Fibrinogen breakdown, long-lasting systemic fibrinolysis, and procoagulant activation during alteplase double-bolus regimen in acute myocardial infarction.

Recent clinical studies comparing accelerated versus bolus administration of alteplase tissue plasminogen activator (t-PA) suggest similar thrombolytic efficacy, but reveal higher bleeding complications among older patients during the double-bolus regimen. The objective of the present study was to characterize the hemostatic profile of t-PA administered as double-bolus doses of 50 mg, at intervals of 30 minutes. Among 50 patients with acute myocardial infarction treated by double-bolus t-PA thrombolysis, coagulation and fibrinolysis parameters, as well as t-PA levels, were monitored. Monitored t-PA levels peaked at 5 and 35 minutes and were detectable within the therapeutic range even after 90 minutes.
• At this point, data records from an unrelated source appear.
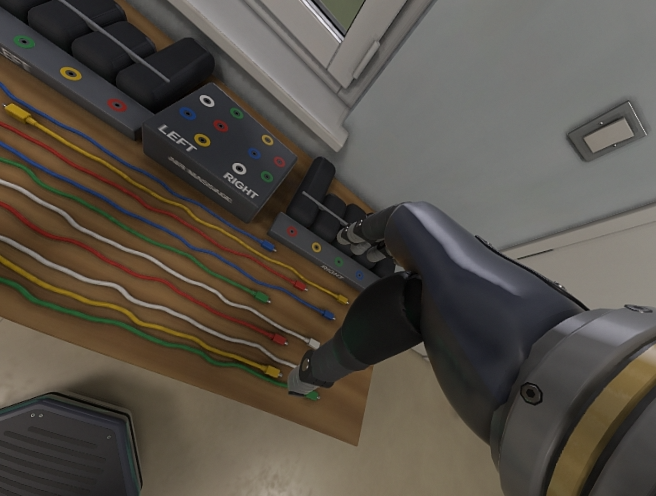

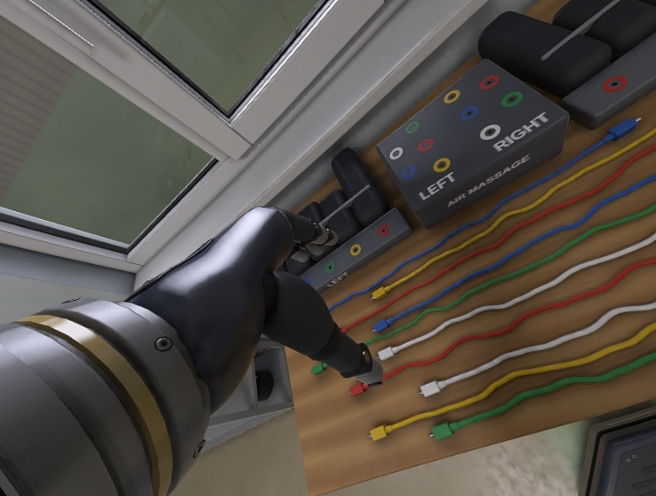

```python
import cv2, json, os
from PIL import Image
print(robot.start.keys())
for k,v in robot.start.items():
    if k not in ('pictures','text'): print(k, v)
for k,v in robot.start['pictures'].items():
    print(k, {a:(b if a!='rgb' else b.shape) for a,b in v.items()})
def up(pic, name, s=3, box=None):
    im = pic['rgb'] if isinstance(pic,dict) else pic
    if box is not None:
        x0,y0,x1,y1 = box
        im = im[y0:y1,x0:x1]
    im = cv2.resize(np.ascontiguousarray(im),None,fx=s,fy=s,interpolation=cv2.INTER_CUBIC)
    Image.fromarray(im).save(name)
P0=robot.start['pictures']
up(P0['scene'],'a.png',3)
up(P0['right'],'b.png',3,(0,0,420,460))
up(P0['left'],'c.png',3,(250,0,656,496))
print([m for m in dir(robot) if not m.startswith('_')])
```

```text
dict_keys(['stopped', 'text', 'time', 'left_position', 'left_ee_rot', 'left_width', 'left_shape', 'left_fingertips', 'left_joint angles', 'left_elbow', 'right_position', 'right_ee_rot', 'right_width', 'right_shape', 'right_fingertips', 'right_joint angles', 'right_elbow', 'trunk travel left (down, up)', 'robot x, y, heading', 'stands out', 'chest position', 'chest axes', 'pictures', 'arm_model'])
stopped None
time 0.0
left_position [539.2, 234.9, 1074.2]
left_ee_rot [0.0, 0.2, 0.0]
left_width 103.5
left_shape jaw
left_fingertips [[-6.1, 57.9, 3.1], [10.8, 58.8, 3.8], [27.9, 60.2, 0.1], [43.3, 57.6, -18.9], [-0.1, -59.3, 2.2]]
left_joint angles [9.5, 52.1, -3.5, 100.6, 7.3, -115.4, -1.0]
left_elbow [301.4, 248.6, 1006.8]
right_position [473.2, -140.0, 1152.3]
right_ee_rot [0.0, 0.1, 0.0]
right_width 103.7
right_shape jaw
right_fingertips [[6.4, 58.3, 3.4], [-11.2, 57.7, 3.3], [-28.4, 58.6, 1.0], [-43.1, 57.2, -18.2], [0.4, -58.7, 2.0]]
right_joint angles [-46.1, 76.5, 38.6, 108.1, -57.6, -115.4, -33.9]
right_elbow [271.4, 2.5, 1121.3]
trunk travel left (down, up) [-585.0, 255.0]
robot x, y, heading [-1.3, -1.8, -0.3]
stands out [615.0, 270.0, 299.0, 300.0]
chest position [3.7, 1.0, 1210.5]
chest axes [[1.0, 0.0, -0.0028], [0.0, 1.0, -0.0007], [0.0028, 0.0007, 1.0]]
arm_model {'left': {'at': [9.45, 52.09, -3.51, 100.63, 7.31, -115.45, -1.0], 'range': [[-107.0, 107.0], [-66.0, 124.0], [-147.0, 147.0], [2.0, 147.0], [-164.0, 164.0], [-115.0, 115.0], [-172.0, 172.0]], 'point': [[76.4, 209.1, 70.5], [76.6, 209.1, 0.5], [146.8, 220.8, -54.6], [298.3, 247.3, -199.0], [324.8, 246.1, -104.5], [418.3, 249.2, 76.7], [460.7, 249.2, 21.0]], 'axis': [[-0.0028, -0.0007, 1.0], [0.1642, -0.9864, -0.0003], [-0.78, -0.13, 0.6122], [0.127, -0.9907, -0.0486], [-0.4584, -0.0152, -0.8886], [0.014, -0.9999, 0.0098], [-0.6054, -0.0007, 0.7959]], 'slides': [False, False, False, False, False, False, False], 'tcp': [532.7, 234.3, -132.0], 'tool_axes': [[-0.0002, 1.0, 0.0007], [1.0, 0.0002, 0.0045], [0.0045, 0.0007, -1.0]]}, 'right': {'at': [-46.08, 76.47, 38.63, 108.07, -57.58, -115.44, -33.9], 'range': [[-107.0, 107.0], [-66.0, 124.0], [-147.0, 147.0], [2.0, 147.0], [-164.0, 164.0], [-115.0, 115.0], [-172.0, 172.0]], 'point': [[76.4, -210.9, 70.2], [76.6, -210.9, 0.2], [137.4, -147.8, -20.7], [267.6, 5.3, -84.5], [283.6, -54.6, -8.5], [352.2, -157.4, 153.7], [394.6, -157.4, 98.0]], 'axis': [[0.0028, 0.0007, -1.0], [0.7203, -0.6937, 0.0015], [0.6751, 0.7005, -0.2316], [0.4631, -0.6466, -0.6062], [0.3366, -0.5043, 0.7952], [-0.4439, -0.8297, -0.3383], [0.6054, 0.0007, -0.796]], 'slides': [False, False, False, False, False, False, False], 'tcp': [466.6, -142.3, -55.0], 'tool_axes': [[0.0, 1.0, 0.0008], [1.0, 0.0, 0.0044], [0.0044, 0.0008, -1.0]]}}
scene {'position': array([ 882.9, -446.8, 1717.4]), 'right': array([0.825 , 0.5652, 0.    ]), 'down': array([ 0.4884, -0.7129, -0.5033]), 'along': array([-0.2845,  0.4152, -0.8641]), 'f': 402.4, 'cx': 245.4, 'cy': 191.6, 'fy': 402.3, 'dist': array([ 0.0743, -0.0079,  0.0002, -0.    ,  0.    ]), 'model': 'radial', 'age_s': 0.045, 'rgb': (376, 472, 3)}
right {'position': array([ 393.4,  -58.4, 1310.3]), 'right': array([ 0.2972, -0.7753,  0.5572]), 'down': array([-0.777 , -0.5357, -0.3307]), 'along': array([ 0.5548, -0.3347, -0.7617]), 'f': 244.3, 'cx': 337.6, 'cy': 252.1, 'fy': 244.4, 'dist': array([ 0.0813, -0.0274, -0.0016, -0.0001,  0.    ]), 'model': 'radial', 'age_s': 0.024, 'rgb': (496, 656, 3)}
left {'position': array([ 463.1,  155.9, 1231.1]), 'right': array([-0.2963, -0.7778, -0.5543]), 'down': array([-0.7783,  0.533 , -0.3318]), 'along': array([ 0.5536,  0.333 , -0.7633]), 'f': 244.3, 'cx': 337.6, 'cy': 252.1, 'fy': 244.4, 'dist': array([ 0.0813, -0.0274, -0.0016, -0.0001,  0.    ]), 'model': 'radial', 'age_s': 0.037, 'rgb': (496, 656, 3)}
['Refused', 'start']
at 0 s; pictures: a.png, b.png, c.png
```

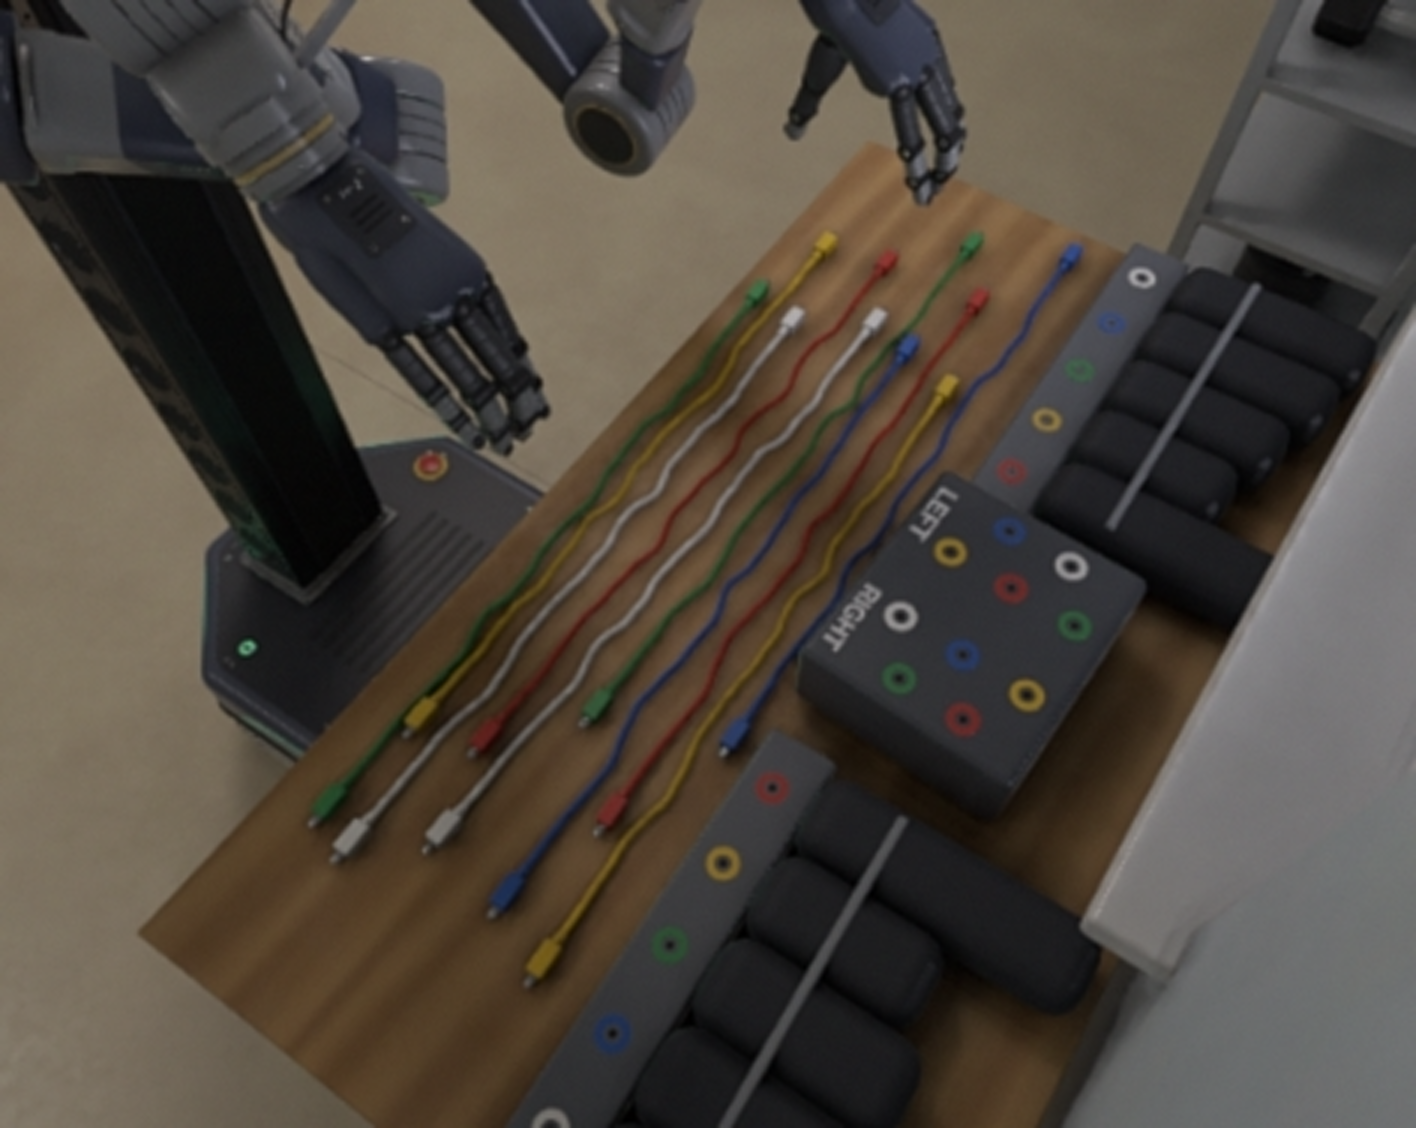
Marked systemic fibrinolytic activation was indicated by 75% depletion of both plasminogen and fibrinogen, as well as by 19-fold and 300-fold increases of fibrin degradation and fibrinogen degradation products. Plasminogen-activator inhibitor activity was completely suppressed. Pronounced procoagulant activation was reflected by a 3.4-fold increase of both factor XIIa and prothrombin fragment 1+2, and by a threefold increase of thrombin-antithrombin complex. Independent of t-PA weight dosage, fibrinolytic activation was more pronounced among older patients (> or = 63 years). We conclude that t-PA after bolus administration has a long half-life. Double-bolus regimen leads to a long-lasting systemic fibrinolytic state, which is even more remarkable among older patients--a fact that may explain the higher bleeding complications reported for this age group.